A Different Kind of Hunger

Are you one of the millions of people today who struggle continuously to make their bodies conform to what they “should” look like? Is eating, or weight, a problem for you? It is for so many people, that I think it’s time we took a look at the problem on a different level to the individual one.

It’s all too easy to blame a problem on the people who are suffering it. On the other hand, when you are suffering it, it’s also easy to blame it on things outside your control. I personally believe the answer lies somewhere in the middle, and that the best solution lies in combining both – taking responsibility for ourselves and being aware of the bigger issues that contribute. Ignorance is anything but bliss in this case.

If you’re wondering what I’m going on about, it’s this. I firmly believe that the increasing weight problems of the western world are not just a question of a whole lot of individual people doing the wrong things. I believe that it’s symptomatic of something that we’re all missing in our lives today – and looking to replace. Unfortunately, when it’s replaced with something addictive like food, drugs, smoking or alcohol, these cause even more problems than the ones we were looking to fix in the first place.

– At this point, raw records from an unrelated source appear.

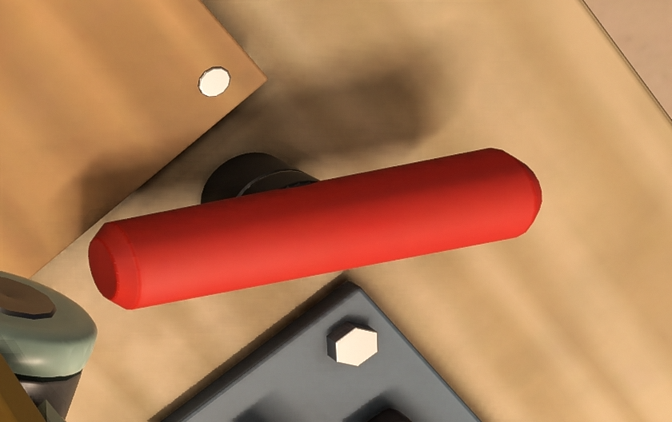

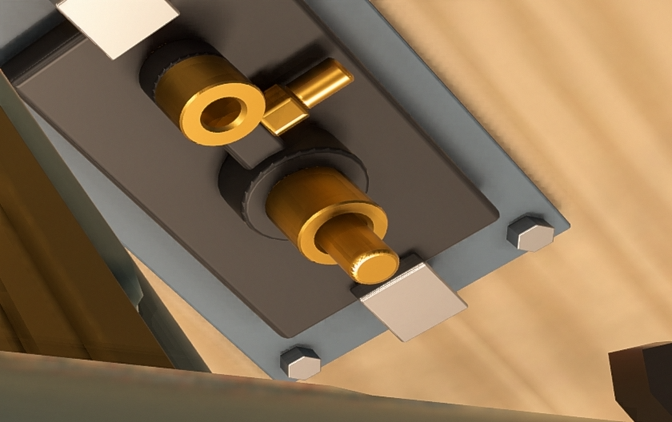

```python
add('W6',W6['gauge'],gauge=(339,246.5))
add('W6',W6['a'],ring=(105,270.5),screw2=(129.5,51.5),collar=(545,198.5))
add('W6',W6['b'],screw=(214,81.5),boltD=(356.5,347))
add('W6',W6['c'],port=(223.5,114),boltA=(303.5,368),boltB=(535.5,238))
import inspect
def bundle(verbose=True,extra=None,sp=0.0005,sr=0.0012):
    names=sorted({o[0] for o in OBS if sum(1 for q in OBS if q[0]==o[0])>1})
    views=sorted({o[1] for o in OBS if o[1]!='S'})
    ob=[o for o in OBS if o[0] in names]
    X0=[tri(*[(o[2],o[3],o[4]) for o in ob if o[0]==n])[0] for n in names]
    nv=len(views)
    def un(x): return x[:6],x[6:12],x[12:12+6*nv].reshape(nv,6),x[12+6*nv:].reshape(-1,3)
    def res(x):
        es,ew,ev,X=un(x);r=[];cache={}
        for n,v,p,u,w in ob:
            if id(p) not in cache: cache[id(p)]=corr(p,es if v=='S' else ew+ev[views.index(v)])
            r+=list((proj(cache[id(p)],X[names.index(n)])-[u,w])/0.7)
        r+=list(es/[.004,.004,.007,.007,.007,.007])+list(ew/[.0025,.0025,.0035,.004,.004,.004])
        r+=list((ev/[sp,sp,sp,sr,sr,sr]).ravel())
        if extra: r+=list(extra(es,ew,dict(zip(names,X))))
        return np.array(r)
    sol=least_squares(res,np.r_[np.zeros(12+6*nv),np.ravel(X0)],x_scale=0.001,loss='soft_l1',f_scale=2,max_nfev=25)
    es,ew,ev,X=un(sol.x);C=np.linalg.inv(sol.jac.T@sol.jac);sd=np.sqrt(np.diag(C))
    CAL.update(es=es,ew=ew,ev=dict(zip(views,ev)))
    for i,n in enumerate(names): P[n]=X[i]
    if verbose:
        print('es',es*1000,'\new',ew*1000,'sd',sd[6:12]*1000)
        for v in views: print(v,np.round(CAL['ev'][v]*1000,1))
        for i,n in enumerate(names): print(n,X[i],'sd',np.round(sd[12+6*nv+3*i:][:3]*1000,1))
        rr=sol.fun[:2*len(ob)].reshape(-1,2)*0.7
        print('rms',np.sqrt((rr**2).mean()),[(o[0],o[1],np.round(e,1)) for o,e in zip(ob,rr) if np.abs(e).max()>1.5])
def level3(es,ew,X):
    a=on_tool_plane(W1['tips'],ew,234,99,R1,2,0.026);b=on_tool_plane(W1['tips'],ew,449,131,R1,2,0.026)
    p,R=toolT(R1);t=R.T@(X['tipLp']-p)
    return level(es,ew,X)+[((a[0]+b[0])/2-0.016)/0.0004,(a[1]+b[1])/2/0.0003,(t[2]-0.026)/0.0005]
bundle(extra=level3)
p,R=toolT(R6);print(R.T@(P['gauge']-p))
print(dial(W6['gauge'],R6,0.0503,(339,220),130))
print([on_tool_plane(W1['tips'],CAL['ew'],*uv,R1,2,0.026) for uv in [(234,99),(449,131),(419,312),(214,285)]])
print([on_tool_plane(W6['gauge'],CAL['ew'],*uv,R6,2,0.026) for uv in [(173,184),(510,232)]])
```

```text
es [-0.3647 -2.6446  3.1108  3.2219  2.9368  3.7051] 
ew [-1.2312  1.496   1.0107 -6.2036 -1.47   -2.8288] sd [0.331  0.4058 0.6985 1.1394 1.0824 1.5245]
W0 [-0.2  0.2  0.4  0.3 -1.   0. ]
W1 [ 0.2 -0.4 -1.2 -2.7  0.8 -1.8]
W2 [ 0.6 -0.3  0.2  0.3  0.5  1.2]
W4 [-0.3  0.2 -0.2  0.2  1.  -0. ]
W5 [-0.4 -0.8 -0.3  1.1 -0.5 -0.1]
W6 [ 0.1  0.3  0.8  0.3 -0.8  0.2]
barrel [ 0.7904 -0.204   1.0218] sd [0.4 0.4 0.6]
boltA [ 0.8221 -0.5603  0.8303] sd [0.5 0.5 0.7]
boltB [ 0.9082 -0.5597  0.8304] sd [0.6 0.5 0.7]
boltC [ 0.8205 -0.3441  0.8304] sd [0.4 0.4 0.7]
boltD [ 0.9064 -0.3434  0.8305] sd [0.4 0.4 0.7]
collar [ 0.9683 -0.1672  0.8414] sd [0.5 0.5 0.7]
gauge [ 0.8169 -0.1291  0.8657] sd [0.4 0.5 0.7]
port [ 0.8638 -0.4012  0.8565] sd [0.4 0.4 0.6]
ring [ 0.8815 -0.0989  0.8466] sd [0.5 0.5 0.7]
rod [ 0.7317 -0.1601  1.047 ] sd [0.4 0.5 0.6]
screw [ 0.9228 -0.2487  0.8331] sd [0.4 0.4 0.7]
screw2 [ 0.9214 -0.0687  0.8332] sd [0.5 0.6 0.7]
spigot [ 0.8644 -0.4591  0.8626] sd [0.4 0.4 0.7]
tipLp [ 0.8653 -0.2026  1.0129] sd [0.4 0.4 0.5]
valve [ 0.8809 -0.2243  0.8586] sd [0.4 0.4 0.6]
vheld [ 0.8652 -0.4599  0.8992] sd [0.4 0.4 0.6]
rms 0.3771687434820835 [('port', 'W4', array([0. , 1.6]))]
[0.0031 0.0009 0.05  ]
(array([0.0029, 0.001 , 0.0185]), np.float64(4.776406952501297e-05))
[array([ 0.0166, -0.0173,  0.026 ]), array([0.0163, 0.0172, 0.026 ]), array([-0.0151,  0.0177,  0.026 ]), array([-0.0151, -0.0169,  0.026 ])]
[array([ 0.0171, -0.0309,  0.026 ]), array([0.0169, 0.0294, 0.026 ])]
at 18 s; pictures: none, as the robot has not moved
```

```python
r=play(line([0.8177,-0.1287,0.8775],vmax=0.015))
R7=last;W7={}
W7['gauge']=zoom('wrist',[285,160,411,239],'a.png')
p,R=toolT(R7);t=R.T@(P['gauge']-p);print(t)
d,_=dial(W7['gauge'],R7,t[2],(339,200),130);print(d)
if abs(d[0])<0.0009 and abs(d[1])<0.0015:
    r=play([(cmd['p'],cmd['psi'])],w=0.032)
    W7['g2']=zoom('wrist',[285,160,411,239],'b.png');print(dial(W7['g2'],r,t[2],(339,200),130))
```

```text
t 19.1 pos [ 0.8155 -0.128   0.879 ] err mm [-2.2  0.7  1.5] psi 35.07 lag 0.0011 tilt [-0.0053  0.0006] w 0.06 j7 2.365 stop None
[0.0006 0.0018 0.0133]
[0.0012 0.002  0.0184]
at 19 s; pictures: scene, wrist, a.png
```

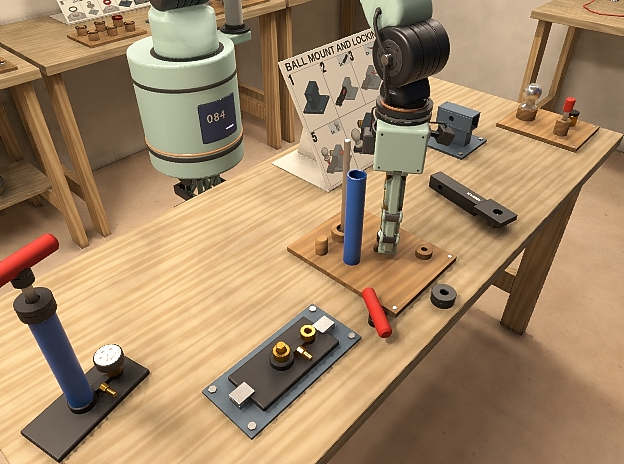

I have spent my life fighting weight issues. The more people told me I had to do something, the worse I felt about it, and – not surprisingly – the worse it got. The more I felt down on myself for being like that, again, the worse it got. I looked back recently on some photos of myself in high school, by which time I had been well and truly convinced I was fat, and was surprised to realise I had not been very big at all. It was nothing to worry about – back then.

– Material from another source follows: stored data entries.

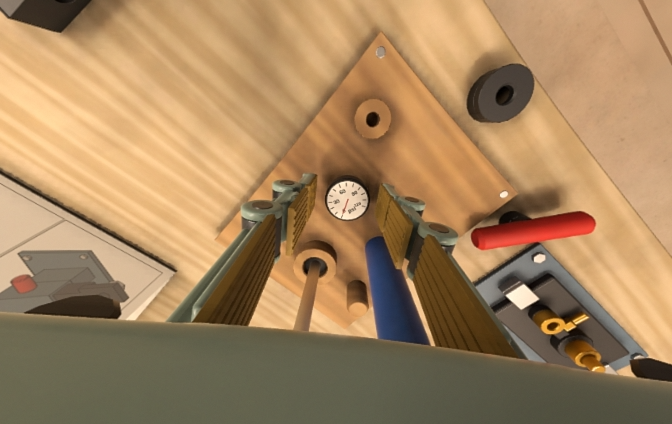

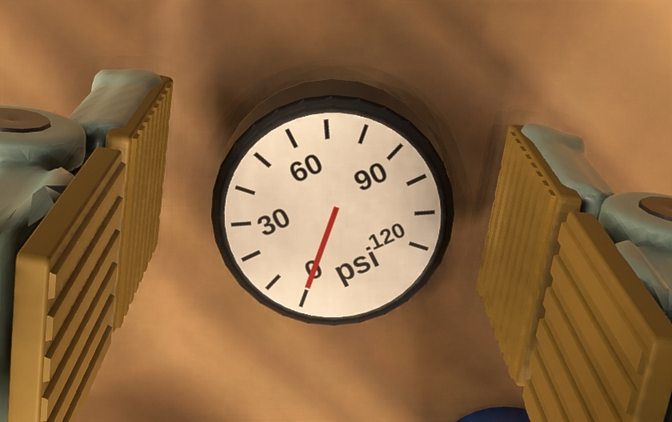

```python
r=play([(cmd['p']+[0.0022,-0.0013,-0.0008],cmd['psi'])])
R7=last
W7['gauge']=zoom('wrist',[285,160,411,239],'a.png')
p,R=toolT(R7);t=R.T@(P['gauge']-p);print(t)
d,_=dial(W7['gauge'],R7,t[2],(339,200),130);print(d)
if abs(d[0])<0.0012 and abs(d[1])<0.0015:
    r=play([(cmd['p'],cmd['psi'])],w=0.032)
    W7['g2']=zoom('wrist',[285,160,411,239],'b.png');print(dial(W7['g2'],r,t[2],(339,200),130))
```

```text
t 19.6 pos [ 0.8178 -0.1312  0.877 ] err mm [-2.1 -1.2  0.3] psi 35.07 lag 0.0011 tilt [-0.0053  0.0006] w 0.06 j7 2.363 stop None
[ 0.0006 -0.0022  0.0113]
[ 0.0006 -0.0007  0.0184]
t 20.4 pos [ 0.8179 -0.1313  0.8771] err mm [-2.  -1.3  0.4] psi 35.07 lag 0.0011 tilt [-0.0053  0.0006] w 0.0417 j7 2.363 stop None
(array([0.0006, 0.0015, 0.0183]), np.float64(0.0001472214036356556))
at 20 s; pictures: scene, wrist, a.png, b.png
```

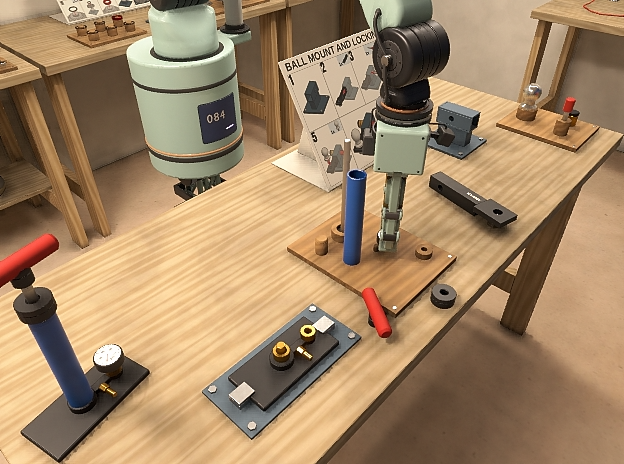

By worrying about it, it’s now become a much bigger issue (pardon the pun) – and that’s where all the well meaning comments and constant bombardment of messages, by media, friends and family, can go horribly astray, blowing a minor problem into a major one.

Recently, as you may be aware, I started working on my dream of giving workshops and talks on self-esteem, having finally come to the point where I felt I had learned enough on my own journey to have something real to offer others. I never expected the side benefits I got from that. On the days when I’m caught up in creating or doing work along those lines – I have no interest in food whatsoever.

It’s a huge contrast with the days when I’m busy doing things I’ve “got” to do, that I don’t really like doing. Those days I need to go for the “substance” of food to sustain me, but when I’m chasing my dream, my passion, it’s like I’m feeding off something totally different…a life energy and enthusiasm that wasn’t there before.

I honestly walk around feeling full all day, even if I’ve not touched a thing! The energy just flows, and I’ve come to realise that it was this kind of feeling that I’ve been chasing all these years with food. The feeling that I’m worthwhile, and have something to offer. A basic assumption, that we should ALL believe, but one which so few people really do. Is this why we’re all chasing the comfort of food?

Sure, an individual can take action and change their life habits to push themselves against the stream and get thin, give up smoking, drugs or alcohol. It happens all the time. From what I hear, though, it is a REAL uphill struggle. From the years when I was trying to do it myself, I know that’s true – and it always seemed to me that the harder I tried (the more I worked on myself to fix the problem, in other words) the worse it got. How about you?

Now, being aware of the things I’ve been looking for in food, and aware of the messages I’ve got from our general society, it’s a lot easier. In fact, it’s hardly even an effort – on those days when I’m fulfilling those needs. On the days when I try to conform to what I “should” be doing it gets hard, but then I have a day where I’m giving a talk, running a workshop, and it all flows again. I’ve been missing something and blaming myself for not having it.

Self-fulfilment.

Why aren’t we raised with the belief that we have something special to offer? Why don’t we grow up searching for what that is and finding ways to express it? Where do we get caught up in “gotta get a job,” “gotta make a lot of money,” and start trying to find self-worth in things we have or do? That’s not where our value lies. It’s a lie in itself.

When you discover that you are special, and start sharing that specialness with the world – that, I believe, is when you start healing that hole inside. The one you’ve been trying to fill up with food, money, alcohol, whatever. It’s perfectly right and natural that you should feel it, and want to fill it – just realise that it’s not something outside that does the trick, even if it feels like it should be. That hole is the part of you that wants to feel loved, needed and appreciated – and if you’re not given that automatically by virtue of just being you, then maybe it’s time we started looking at where our society goes wrong.

We all deserve love, appreciation and expression. Our world doesn’t give that to us at the moment, but we can create it for ourselves. You can start with your own life – start expressing who you are, believing in your own value – whatever it takes, and stop looking at the symptoms as if they were the disease. Learn to believe in yourself – appreciate the unique and individual gifts you have to offer the world, and start finding ways to express them. I sincerely hope that you, like me, will be surprised at the results!